Tengelmann beteiligt sich an youtailor

Die Mühlheimer Unternehmensgruppe Tengelmann hat das E-Commerce-Geschäft für sich entdeckt und baut diesen Bereich weiter aus: nach dem Einstieg bei brands4friends.de, zalando.de und babymarkt.de ist nun youtailor.de an der Reihe. Der Handelsriese beteiligt sich mit 10% an der Berliner Internet-Maßschneiderei und zählt damit jetzt zu den bedeutendsten Startup-Investoren in Deutschland.

Die Mühlheimer Unternehmensgruppe Tengelmann hat das E-Commerce-Geschäft für sich entdeckt und baut diesen Bereich weiter aus: nach dem Einstieg bei brands4friends.de, zalando.de und babymarkt.de ist nun youtailor.de an der Reihe. Der Handelsriese beteiligt sich mit 10% an der Berliner Internet-Maßschneiderei und zählt damit jetzt zu den bedeutendsten Startup-Investoren in Deutschland.

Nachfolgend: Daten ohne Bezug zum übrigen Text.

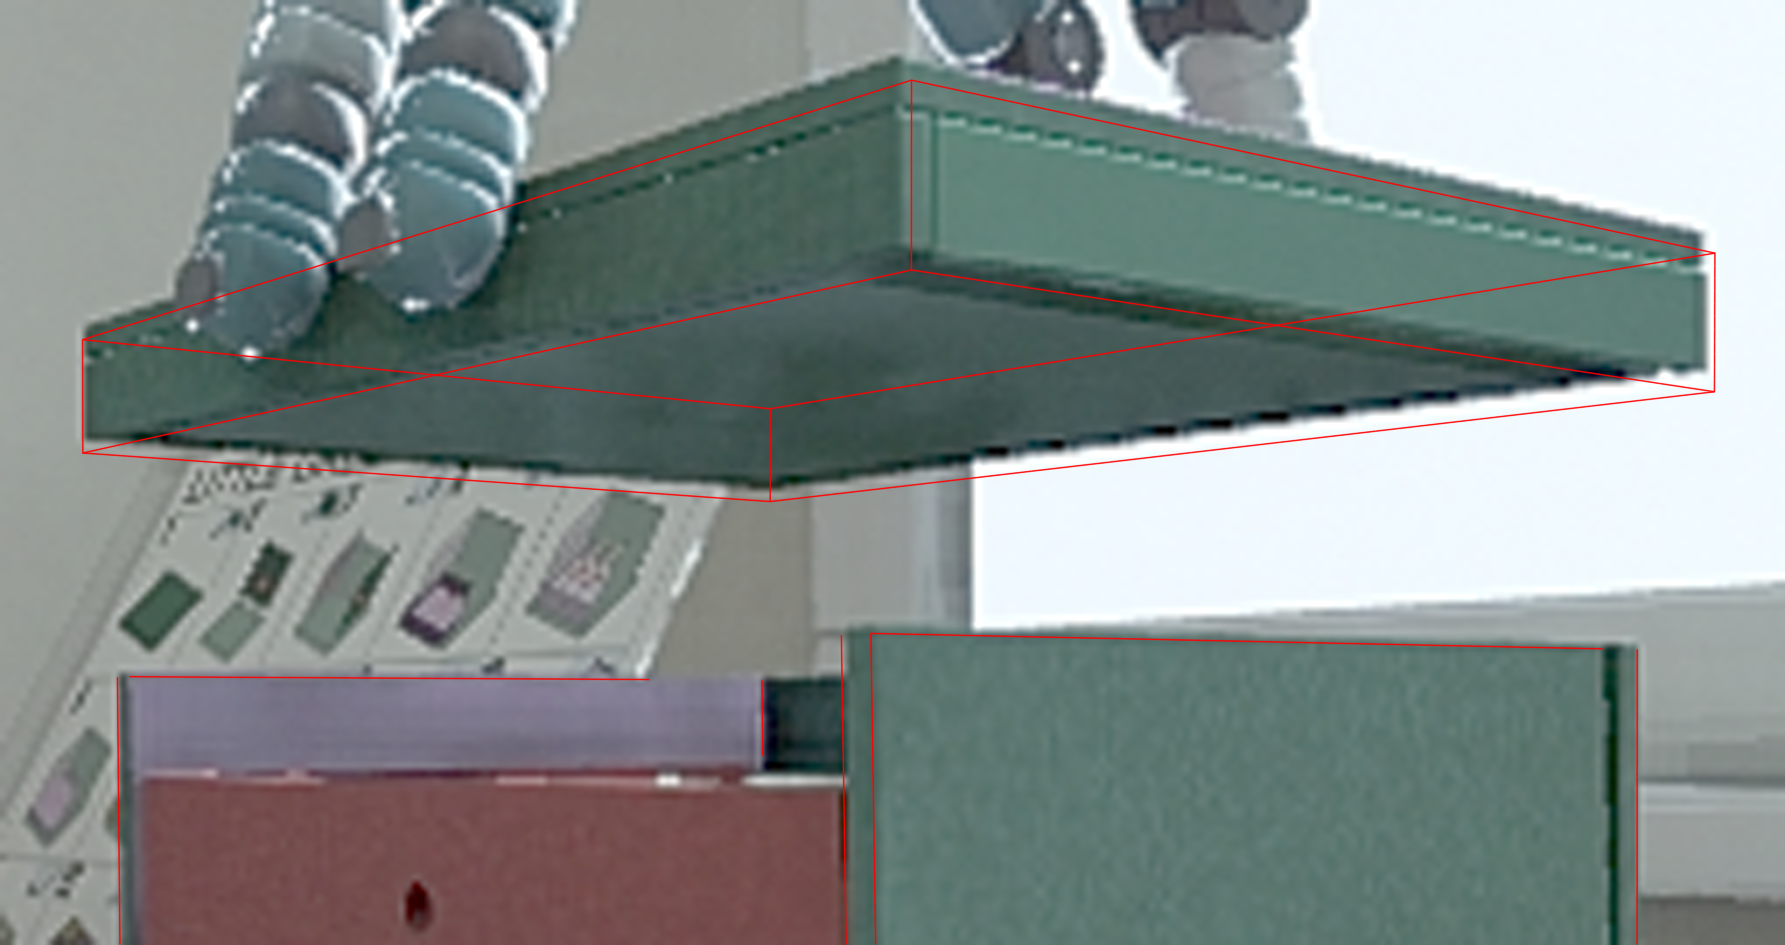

Bereits seit Ende 2009 nimmt Tengelmann unter dem Leitsatz „Funding your ideas“ eine Beteiligung nach der anderen vor. Besonders interessant scheinen dabei E-Commerce und Social-Commerce-Konzepte sowie Web 2.0-Technologien zu sein. Neben ordentlich Kapital stellt das Unternehmen den Startups auch sein Management-Know-How und Infrastruktur zur Verfügung. Mit der Beteiligung an youtailor.de sichert sich die Gruppe den Zugang zu einem Online-Shop für Maßbekleidung. Die Kunden können sich ihre Kleidung mit einem virtuellen 3D-Designer online entwerfen und dann nach Maß anfertigen lassen. Das Startup wurde 2008 gegründet und konnte bereits ein Jahr später eine Beteiligung der Holtzbrinck-Gruppe sowie der Gründer von myphotobook vorweisen.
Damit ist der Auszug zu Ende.